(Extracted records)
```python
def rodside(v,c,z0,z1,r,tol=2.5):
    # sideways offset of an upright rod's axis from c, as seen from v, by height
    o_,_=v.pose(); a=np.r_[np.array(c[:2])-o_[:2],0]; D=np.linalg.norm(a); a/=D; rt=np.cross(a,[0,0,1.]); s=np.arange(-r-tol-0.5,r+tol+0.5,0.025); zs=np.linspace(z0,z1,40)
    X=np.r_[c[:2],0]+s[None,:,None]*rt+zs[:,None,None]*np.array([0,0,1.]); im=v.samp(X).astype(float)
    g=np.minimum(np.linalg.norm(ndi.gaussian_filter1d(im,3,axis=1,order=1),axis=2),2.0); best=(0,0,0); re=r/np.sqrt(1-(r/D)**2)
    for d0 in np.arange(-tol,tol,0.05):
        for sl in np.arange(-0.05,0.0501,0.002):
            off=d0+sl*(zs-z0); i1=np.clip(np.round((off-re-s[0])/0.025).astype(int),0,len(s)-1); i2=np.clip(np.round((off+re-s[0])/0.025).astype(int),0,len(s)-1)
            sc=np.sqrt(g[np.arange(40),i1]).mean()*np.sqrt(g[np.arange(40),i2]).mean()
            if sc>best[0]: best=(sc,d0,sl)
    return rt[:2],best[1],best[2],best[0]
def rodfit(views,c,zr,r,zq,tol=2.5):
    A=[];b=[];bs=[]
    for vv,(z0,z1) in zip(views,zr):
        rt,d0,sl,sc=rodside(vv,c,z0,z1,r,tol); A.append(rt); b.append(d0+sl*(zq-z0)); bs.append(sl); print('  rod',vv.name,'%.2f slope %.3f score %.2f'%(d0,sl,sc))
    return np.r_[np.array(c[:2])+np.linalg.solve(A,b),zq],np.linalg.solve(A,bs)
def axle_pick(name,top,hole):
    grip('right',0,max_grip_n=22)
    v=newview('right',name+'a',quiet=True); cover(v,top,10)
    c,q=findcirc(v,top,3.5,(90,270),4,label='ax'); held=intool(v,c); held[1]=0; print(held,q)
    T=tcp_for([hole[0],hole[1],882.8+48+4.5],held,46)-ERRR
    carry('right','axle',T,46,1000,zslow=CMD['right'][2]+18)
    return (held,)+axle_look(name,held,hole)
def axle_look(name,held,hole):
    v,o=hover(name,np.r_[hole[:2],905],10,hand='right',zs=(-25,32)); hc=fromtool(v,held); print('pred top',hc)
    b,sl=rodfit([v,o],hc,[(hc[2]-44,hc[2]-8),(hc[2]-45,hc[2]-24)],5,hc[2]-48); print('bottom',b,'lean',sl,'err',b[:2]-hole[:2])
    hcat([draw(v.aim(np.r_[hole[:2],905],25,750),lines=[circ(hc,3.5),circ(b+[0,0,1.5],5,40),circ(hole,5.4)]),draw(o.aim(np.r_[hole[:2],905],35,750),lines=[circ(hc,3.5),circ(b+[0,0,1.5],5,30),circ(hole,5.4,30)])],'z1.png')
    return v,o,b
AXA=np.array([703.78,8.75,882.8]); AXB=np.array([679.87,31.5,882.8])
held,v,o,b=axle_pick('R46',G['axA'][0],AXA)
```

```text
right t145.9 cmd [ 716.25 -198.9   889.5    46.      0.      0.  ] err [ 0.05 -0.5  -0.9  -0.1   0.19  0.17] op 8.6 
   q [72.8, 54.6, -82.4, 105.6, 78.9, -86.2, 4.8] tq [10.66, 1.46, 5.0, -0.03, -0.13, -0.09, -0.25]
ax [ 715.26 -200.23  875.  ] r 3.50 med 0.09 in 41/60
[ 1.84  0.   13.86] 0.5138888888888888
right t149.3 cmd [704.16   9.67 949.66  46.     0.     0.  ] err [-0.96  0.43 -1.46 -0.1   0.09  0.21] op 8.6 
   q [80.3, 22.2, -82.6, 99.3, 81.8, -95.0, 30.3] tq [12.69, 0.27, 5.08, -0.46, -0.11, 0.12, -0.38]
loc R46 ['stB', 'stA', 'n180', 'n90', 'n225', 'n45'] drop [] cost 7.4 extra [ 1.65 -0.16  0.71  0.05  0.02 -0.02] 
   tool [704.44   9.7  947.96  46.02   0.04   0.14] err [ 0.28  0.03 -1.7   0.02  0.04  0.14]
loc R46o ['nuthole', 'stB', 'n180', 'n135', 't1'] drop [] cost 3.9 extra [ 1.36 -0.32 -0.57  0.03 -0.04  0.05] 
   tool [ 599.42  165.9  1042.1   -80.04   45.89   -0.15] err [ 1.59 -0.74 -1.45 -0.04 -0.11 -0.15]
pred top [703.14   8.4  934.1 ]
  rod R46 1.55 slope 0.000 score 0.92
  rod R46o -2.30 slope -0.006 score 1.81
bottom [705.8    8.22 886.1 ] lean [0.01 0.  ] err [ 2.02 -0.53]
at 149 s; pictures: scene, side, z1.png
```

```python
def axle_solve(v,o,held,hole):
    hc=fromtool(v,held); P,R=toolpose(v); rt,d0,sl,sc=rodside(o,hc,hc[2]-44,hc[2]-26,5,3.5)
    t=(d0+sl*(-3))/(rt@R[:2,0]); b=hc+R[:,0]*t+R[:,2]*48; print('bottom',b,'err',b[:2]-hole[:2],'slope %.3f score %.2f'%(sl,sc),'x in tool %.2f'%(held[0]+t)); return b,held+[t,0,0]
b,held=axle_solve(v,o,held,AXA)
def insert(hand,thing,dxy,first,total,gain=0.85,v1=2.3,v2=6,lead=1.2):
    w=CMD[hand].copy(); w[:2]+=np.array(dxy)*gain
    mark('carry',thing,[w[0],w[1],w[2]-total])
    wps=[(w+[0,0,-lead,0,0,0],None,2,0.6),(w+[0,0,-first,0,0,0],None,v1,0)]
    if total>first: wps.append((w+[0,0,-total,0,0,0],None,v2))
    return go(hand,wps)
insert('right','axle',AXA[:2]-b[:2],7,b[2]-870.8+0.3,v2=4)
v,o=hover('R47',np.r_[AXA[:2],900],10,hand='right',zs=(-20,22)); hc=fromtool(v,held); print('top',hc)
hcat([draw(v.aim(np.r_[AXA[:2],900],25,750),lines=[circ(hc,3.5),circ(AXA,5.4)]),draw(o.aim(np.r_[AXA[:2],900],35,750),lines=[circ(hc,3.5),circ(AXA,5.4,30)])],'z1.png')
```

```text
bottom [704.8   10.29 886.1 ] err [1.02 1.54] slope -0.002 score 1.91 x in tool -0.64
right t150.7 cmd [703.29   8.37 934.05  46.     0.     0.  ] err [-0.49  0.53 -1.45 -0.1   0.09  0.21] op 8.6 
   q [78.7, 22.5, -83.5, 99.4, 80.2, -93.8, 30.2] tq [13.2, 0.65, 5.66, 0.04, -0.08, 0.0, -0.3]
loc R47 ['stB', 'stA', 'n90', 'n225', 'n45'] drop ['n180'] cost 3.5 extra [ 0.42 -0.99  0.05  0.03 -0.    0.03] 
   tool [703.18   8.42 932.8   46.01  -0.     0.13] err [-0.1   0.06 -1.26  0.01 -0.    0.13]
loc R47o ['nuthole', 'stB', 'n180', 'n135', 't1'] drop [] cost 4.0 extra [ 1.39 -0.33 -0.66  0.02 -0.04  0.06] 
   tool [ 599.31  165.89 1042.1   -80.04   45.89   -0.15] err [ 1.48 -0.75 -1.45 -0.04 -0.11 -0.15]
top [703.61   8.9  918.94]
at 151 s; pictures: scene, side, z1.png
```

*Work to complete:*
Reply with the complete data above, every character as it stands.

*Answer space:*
```python
def rodside(v,c,z0,z1,r,tol=2.5):
    # sideways offset of an upright rod's axis from c, as seen from v, by height
    o_,_=v.pose(); a=np.r_[np.array(c[:2])-o_[:2],0]; D=np.linalg.norm(a); a/=D; rt=np.cross(a,[0,0,1.]); s=np.arange(-r-tol-0.5,r+tol+0.5,0.025); zs=np.linspace(z0,z1,40)
    X=np.r_[c[:2],0]+s[None,:,None]*rt+zs[:,None,None]*np.array([0,0,1.]); im=v.samp(X).astype(float)
    g=np.minimum(np.linalg.norm(ndi.gaussian_filter1d(im,3,axis=1,order=1),axis=2),2.0); best=(0,0,0); re=r/np.sqrt(1-(r/D)**2)
    for d0 in np.arange(-tol,tol,0.05):
        for sl in np.arange(-0.05,0.0501,0.002):
            off=d0+sl*(zs-z0); i1=np.clip(np.round((off-re-s[0])/0.025).astype(int),0,len(s)-1); i2=np.clip(np.round((off+re-s[0])/0.025).astype(int),0,len(s)-1)
            sc=np.sqrt(g[np.arange(40),i1]).mean()*np.sqrt(g[np.arange(40),i2]).mean()
            if sc>best[0]: best=(sc,d0,sl)
    return rt[:2],best[1],best[2],best[0]
def rodfit(views,c,zr,r,zq,tol=2.5):
    A=[];b=[];bs=[]
    for vv,(z0,z1) in zip(views,zr):
        rt,d0,sl,sc=rodside(vv,c,z0,z1,r,tol); A.append(rt); b.append(d0+sl*(zq-z0)); bs.append(sl); print('  rod',vv.name,'%.2f slope %.3f score %.2f'%(d0,sl,sc))
    return np.r_[np.array(c[:2])+np.linalg.solve(A,b),zq],np.linalg.solve(A,bs)
def axle_pick(name,top,hole):
    grip('right',0,max_grip_n=22)
    v=newview('right',name+'a',quiet=True); cover(v,top,10)
    c,q=findcirc(v,top,3.5,(90,270),4,label='ax'); held=intool(v,c); held[1]=0; print(held,q)
    T=tcp_for([hole[0],hole[1],882.8+48+4.5],held,46)-ERRR
    carry('right','axle',T,46,1000,zslow=CMD['right'][2]+18)
    return (held,)+axle_look(name,held,hole)
def axle_look(name,held,hole):
    v,o=hover(name,np.r_[hole[:2],905],10,hand='right',zs=(-25,32)); hc=fromtool(v,held); print('pred top',hc)
    b,sl=rodfit([v,o],hc,[(hc[2]-44,hc[2]-8),(hc[2]-45,hc[2]-24)],5,hc[2]-48); print('bottom',b,'lean',sl,'err',b[:2]-hole[:2])
    hcat([draw(v.aim(np.r_[hole[:2],905],25,750),lines=[circ(hc,3.5),circ(b+[0,0,1.5],5,40),circ(hole,5.4)]),draw(o.aim(np.r_[hole[:2],905],35,750),lines=[circ(hc,3.5),circ(b+[0,0,1.5],5,30),circ(hole,5.4,30)])],'z1.png')
    return v,o,b
AXA=np.array([703.78,8.75,882.8]); AXB=np.array([679.87,31.5,882.8])
held,v,o,b=axle_pick('R46',G['axA'][0],AXA)
```

```text
right t145.9 cmd [ 716.25 -198.9   889.5    46.      0.      0.  ] err [ 0.05 -0.5  -0.9  -0.1   0.19  0.17] op 8.6 
   q [72.8, 54.6, -82.4, 105.6, 78.9, -86.2, 4.8] tq [10.66, 1.46, 5.0, -0.03, -0.13, -0.09, -0.25]
ax [ 715.26 -200.23  875.  ] r 3.50 med 0.09 in 41/60
[ 1.84  0.   13.86] 0.5138888888888888
right t149.3 cmd [704.16   9.67 949.66  46.     0.     0.  ] err [-0.96  0.43 -1.46 -0.1   0.09  0.21] op 8.6 
   q [80.3, 22.2, -82.6, 99.3, 81.8, -95.0, 30.3] tq [12.69, 0.27, 5.08, -0.46, -0.11, 0.12, -0.38]
loc R46 ['stB', 'stA', 'n180', 'n90', 'n225', 'n45'] drop [] cost 7.4 extra [ 1.65 -0.16  0.71  0.05  0.02 -0.02] 
   tool [704.44   9.7  947.96  46.02   0.04   0.14] err [ 0.28  0.03 -1.7   0.02  0.04  0.14]
loc R46o ['nuthole', 'stB', 'n180', 'n135', 't1'] drop [] cost 3.9 extra [ 1.36 -0.32 -0.57  0.03 -0.04  0.05] 
   tool [ 599.42  165.9  1042.1   -80.04   45.89   -0.15] err [ 1.59 -0.74 -1.45 -0.04 -0.11 -0.15]
pred top [703.14   8.4  934.1 ]
  rod R46 1.55 slope 0.000 score 0.92
  rod R46o -2.30 slope -0.006 score 1.81
bottom [705.8    8.22 886.1 ] lean [0.01 0.  ] err [ 2.02 -0.53]
at 149 s; pictures: scene, side, z1.png
```

```python
def axle_solve(v,o,held,hole):
    hc=fromtool(v,held); P,R=toolpose(v); rt,d0,sl,sc=rodside(o,hc,hc[2]-44,hc[2]-26,5,3.5)
    t=(d0+sl*(-3))/(rt@R[:2,0]); b=hc+R[:,0]*t+R[:,2]*48; print('bottom',b,'err',b[:2]-hole[:2],'slope %.3f score %.2f'%(sl,sc),'x in tool %.2f'%(held[0]+t)); return b,held+[t,0,0]
b,held=axle_solve(v,o,held,AXA)
def insert(hand,thing,dxy,first,total,gain=0.85,v1=2.3,v2=6,lead=1.2):
    w=CMD[hand].copy(); w[:2]+=np.array(dxy)*gain
    mark('carry',thing,[w[0],w[1],w[2]-total])
    wps=[(w+[0,0,-lead,0,0,0],None,2,0.6),(w+[0,0,-first,0,0,0],None,v1,0)]
    if total>first: wps.append((w+[0,0,-total,0,0,0],None,v2))
    return go(hand,wps)
insert('right','axle',AXA[:2]-b[:2],7,b[2]-870.8+0.3,v2=4)
v,o=hover('R47',np.r_[AXA[:2],900],10,hand='right',zs=(-20,22)); hc=fromtool(v,held); print('top',hc)
hcat([draw(v.aim(np.r_[AXA[:2],900],25,750),lines=[circ(hc,3.5),circ(AXA,5.4)]),draw(o.aim(np.r_[AXA[:2],900],35,750),lines=[circ(hc,3.5),circ(AXA,5.4,30)])],'z1.png')
```

```text
bottom [704.8   10.29 886.1 ] err [1.02 1.54] slope -0.002 score 1.91 x in tool -0.64
right t150.7 cmd [703.29   8.37 934.05  46.     0.     0.  ] err [-0.49  0.53 -1.45 -0.1   0.09  0.21] op 8.6 
   q [78.7, 22.5, -83.5, 99.4, 80.2, -93.8, 30.2] tq [13.2, 0.65, 5.66, 0.04, -0.08, 0.0, -0.3]
loc R47 ['stB', 'stA', 'n90', 'n225', 'n45'] drop ['n180'] cost 3.5 extra [ 0.42 -0.99  0.05  0.03 -0.    0.03] 
   tool [703.18   8.42 932.8   46.01  -0.     0.13] err [-0.1   0.06 -1.26  0.01 -0.    0.13]
loc R47o ['nuthole', 'stB', 'n180', 'n135', 't1'] drop [] cost 4.0 extra [ 1.39 -0.33 -0.66  0.02 -0.04  0.06] 
   tool [ 599.31  165.89 1042.1   -80.04   45.89   -0.15] err [ 1.48 -0.75 -1.45 -0.04 -0.11 -0.15]
top [703.61   8.9  918.94]
at 151 s; pictures: scene, side, z1.png
```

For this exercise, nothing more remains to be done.